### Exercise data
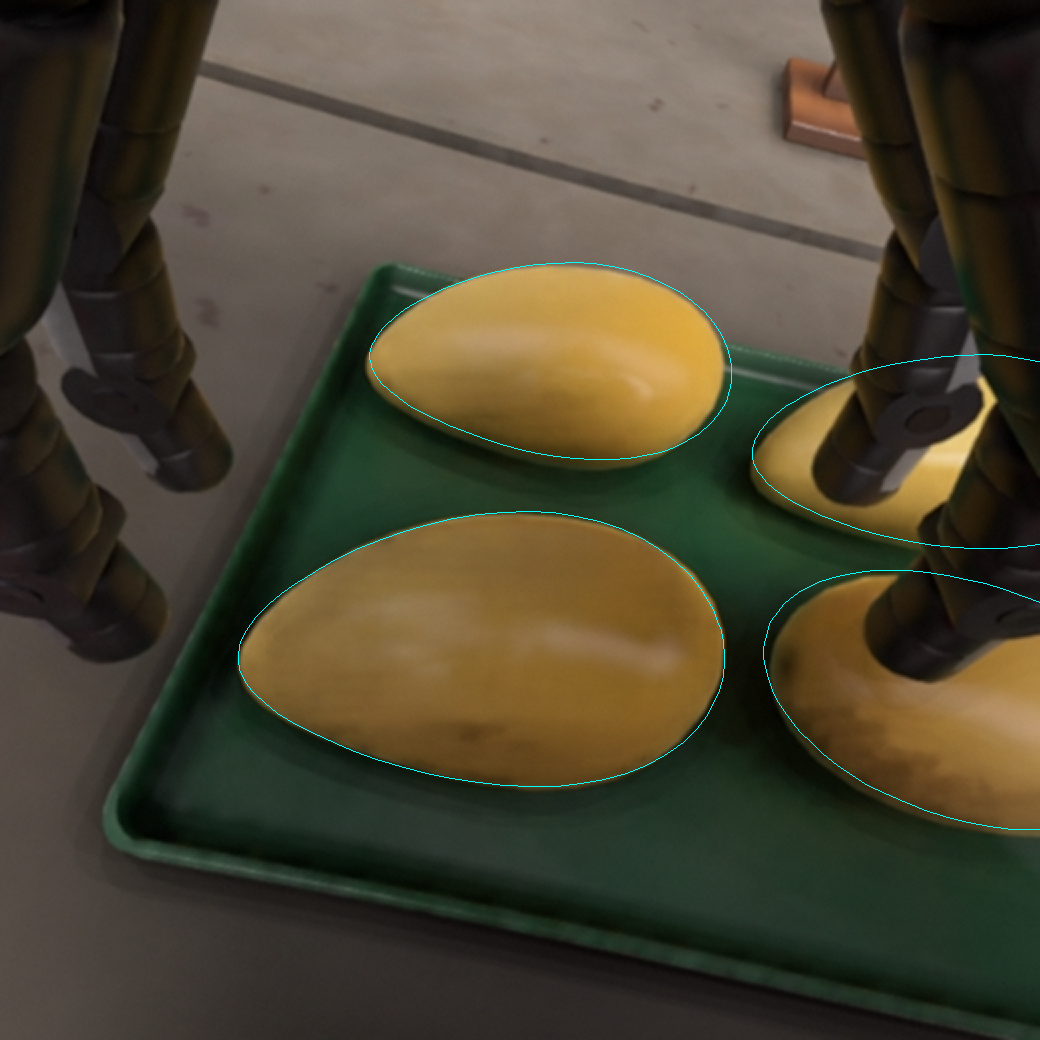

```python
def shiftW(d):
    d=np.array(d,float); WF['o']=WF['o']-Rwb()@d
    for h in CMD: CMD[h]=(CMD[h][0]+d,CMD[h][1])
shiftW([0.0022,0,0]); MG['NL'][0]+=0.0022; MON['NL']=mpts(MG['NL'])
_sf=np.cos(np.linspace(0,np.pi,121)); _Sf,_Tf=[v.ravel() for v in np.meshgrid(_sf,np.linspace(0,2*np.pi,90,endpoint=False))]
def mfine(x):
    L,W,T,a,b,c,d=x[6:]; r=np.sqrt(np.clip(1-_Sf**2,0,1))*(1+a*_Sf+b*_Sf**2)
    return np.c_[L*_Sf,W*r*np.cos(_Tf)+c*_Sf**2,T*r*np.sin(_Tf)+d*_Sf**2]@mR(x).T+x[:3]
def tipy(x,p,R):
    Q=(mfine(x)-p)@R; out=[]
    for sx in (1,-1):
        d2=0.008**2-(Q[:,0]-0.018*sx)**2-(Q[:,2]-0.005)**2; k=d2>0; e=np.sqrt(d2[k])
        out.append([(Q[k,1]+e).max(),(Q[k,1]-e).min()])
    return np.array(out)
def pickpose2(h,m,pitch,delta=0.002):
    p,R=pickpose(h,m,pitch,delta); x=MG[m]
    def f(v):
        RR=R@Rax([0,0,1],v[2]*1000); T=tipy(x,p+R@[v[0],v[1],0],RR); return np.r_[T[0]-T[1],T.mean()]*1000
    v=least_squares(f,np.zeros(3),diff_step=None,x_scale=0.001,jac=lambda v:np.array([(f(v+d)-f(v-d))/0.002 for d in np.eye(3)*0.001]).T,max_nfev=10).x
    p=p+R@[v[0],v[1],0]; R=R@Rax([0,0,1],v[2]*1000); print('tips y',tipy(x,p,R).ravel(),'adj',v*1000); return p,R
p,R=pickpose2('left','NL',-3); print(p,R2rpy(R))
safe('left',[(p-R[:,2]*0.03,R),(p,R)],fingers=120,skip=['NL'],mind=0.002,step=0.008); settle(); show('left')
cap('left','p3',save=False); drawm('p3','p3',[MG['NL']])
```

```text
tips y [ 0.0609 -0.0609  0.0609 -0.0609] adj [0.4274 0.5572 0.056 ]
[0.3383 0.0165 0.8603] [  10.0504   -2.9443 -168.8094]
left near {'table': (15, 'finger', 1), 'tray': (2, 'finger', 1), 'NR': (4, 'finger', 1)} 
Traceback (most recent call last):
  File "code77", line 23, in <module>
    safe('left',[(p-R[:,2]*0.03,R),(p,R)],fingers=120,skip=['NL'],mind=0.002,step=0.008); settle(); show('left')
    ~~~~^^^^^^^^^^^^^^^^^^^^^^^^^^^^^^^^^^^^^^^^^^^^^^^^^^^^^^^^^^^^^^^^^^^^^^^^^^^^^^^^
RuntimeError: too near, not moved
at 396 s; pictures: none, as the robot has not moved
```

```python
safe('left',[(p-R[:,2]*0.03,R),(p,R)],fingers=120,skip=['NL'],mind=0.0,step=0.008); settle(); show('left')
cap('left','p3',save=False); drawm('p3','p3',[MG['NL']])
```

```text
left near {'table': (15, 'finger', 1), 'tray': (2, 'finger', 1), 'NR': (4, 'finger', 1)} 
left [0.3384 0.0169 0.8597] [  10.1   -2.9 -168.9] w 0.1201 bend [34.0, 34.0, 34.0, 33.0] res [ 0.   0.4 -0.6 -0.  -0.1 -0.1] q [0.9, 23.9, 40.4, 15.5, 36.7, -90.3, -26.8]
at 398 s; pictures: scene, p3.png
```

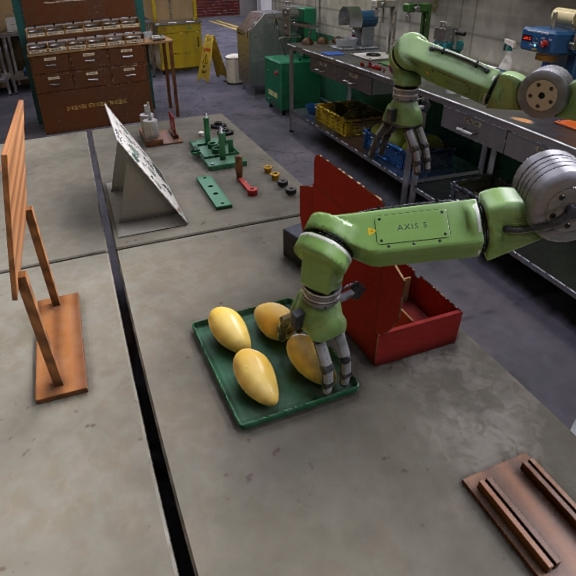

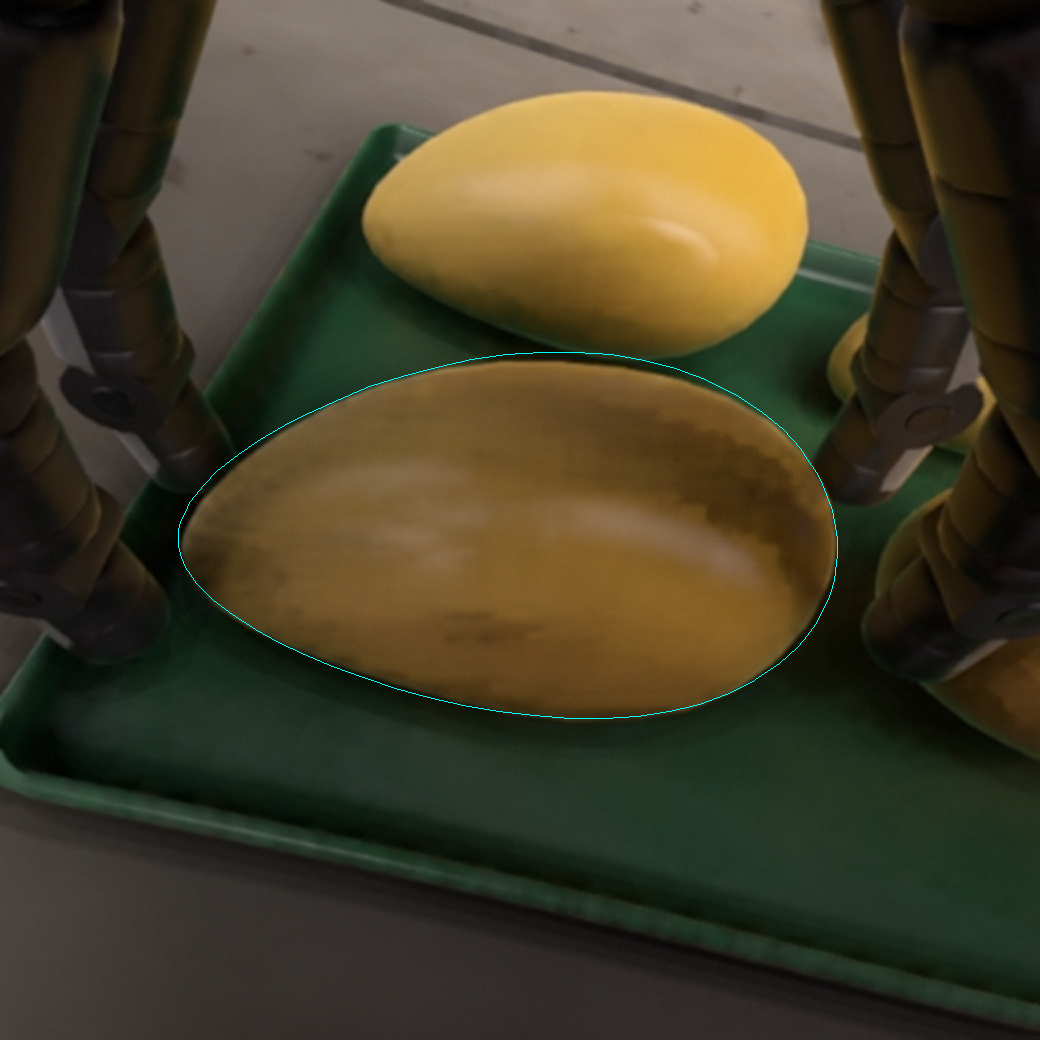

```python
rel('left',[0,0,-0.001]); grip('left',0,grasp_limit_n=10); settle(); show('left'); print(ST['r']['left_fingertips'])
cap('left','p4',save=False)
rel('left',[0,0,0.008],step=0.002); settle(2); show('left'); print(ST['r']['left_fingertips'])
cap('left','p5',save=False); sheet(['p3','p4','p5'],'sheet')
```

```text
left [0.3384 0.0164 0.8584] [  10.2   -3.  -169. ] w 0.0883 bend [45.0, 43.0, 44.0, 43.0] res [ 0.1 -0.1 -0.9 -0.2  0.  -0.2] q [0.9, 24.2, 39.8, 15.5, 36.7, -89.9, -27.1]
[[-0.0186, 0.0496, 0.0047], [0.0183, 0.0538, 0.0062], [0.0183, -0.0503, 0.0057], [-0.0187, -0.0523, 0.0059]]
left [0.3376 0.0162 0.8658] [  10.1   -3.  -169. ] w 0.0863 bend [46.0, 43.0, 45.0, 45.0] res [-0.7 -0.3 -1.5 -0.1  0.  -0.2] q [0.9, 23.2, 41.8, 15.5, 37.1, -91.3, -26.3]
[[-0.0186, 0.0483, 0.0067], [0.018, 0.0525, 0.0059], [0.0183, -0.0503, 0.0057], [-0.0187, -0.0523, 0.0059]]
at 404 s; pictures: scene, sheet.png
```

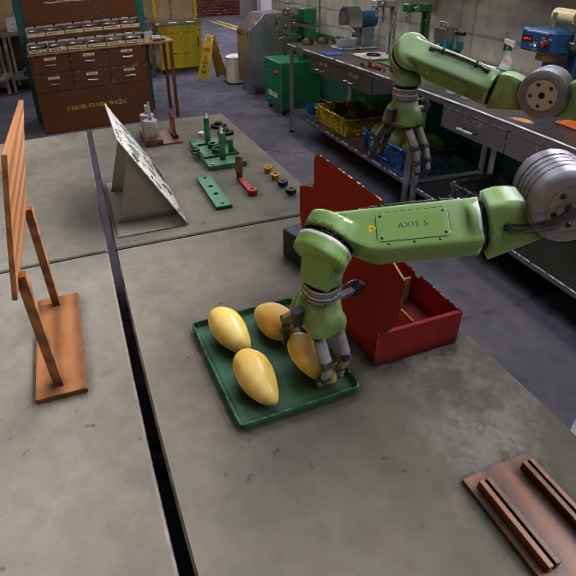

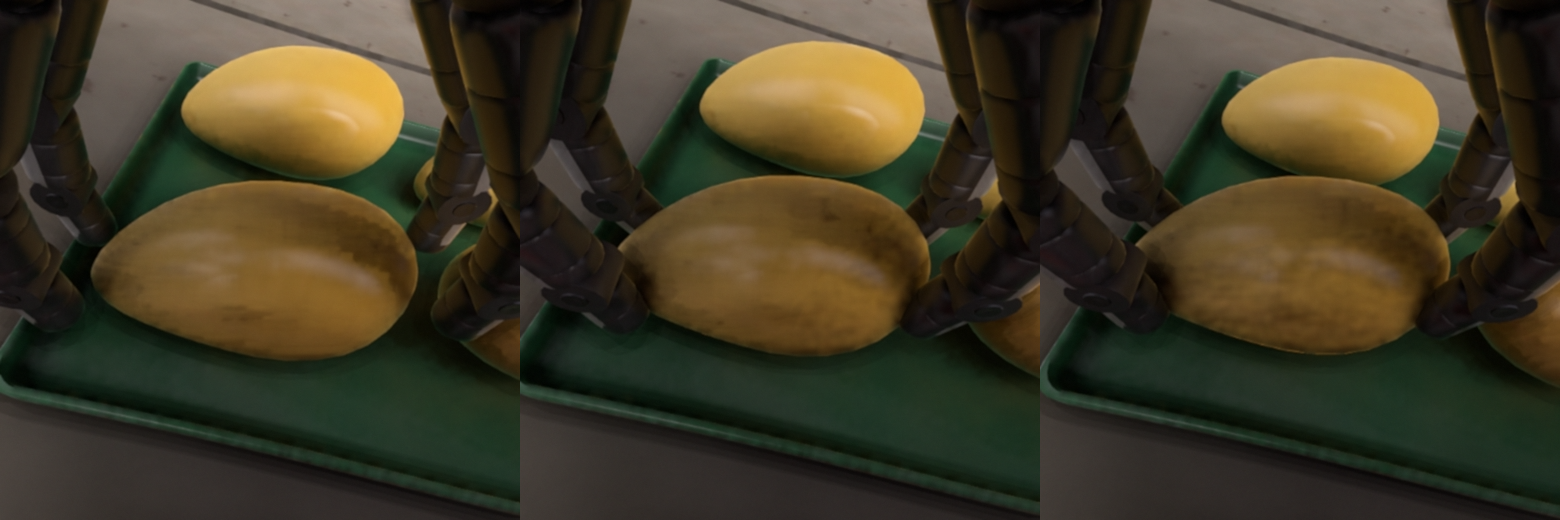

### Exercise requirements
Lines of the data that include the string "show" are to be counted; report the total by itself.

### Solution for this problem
5